Dressing for Success
My mother, Mary Martino worked at the White Tower Restaurant, as a waitress for 38 years. As a child I remember her ritual for getting ready for work. The same drill, every day, same time. The uniform she wore was white with red polka dots. She would spend an inordinate amount of time, washing, and soaking them in Sta Flo Starch that she bought by the gallon. She would then dampen the uniform and the apron to make it easier to iron.
She used so much starch , the drying uniforms and apron on the clothesline in the back yard were so stiff, it looked like the invisible woman was hanging on the line inside them. When she ironed the creases had to be just so. She would first start by ironing the collar, then the front of the dress, then the short sleeves. She would then place it on a hanger attached to the bedroom door. God forbid you brushed by it or touched it. The polka dot uniform sustained its stiffness over time as much as the woman who wore them, both unyielding in their formation.
She would iron the apron with slow moving but firm strokes and then gently fold the ironed section as though she were swaddling a baby in a blanket.

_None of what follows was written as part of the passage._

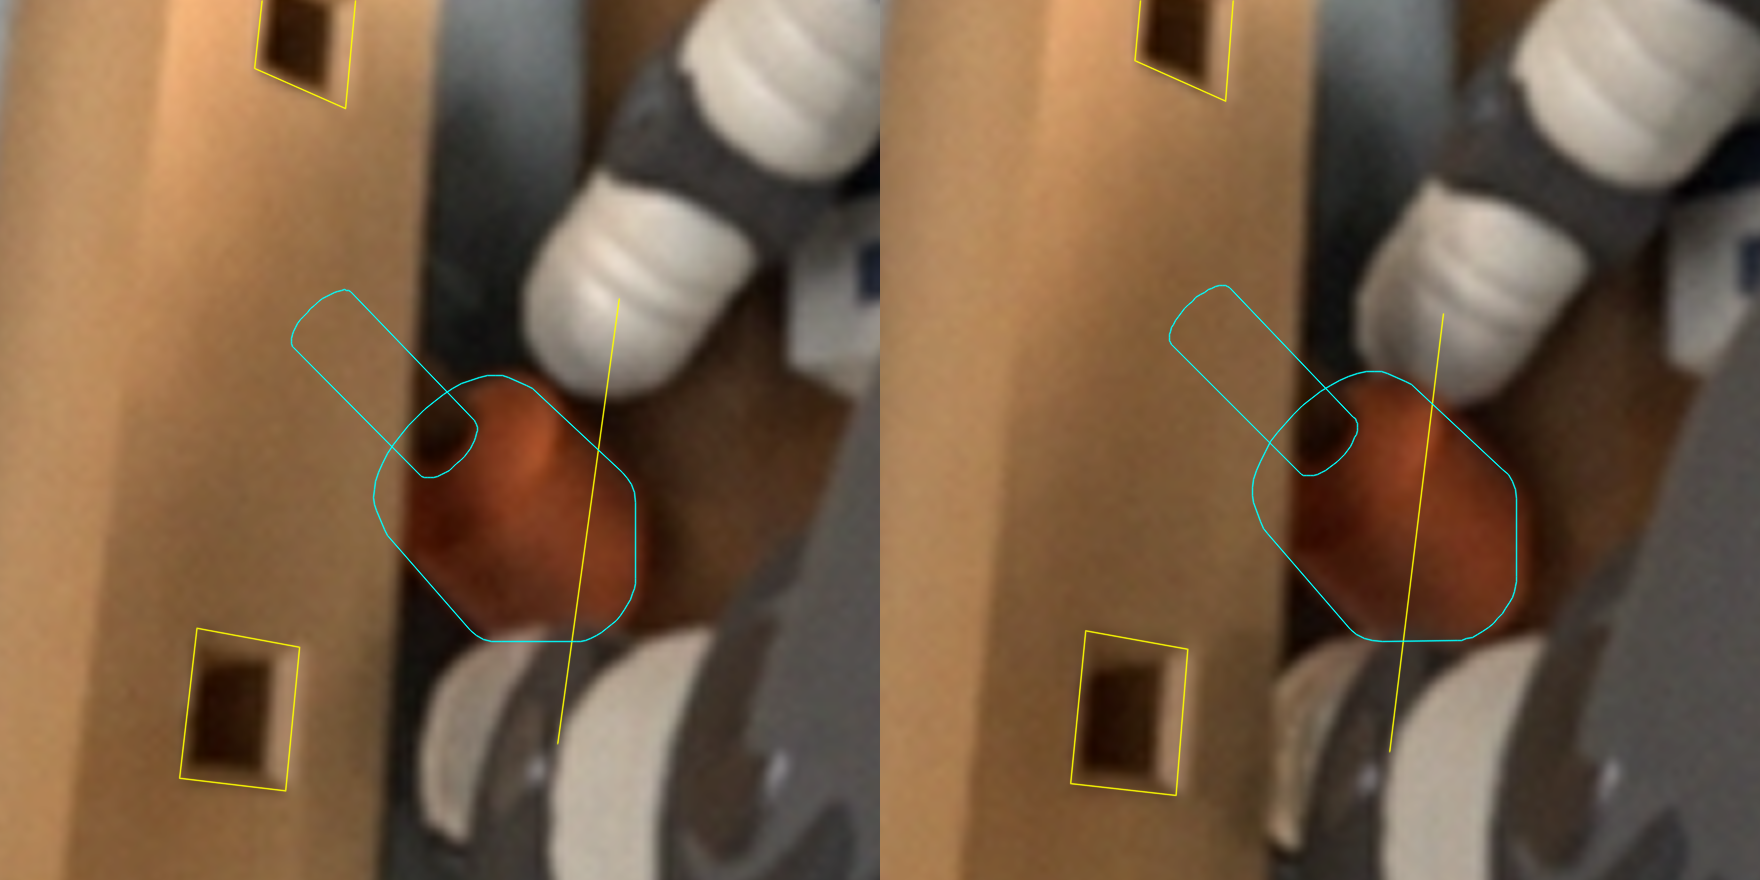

Polishing the white shoes became a meditation in which she seemed to lovingly stroke the shoes with the sponged applicator that came inside the familiar blue box of Sani White Shoe Polish, with the nurse on the front. She was adept at never, ever, getting any shoe polish on the outside of the bottle. She was a master of detail. The shoes were left out overnight to dry, the laces having been washed the night before and wiped down with the Sani- White polish.
She would get ready for work first by putting on stockings, the kind that were held up by garters, rolling the nylons the exact # of times on each leg and then would slip on the starched uniform under her half slip. I can still recall the sound the graze of the starched uniform made against her skin. She would put on the “sani-white” shoes, but carry her apron. That could only be put on when she got to work. Can’t wrinkle it. God forbid something wasn’t neat and tidy.
The crowning touch was when she placed a hair net in her bobby pinned combed out hair and then positioned the White Tower comb/barrett on top of her head.
I think she thought she was some sort of fucking princess.
2 Comments:
Nice work Suzy. Really great descriptions.
I suppose when you can't control what's going on around you, you hone in on the things you can control...like your perfectly sanitized, starched and pressed presentation to the world.
I can see it all perfectly, from the hairnet to the shoelaces, and every inch inbetween!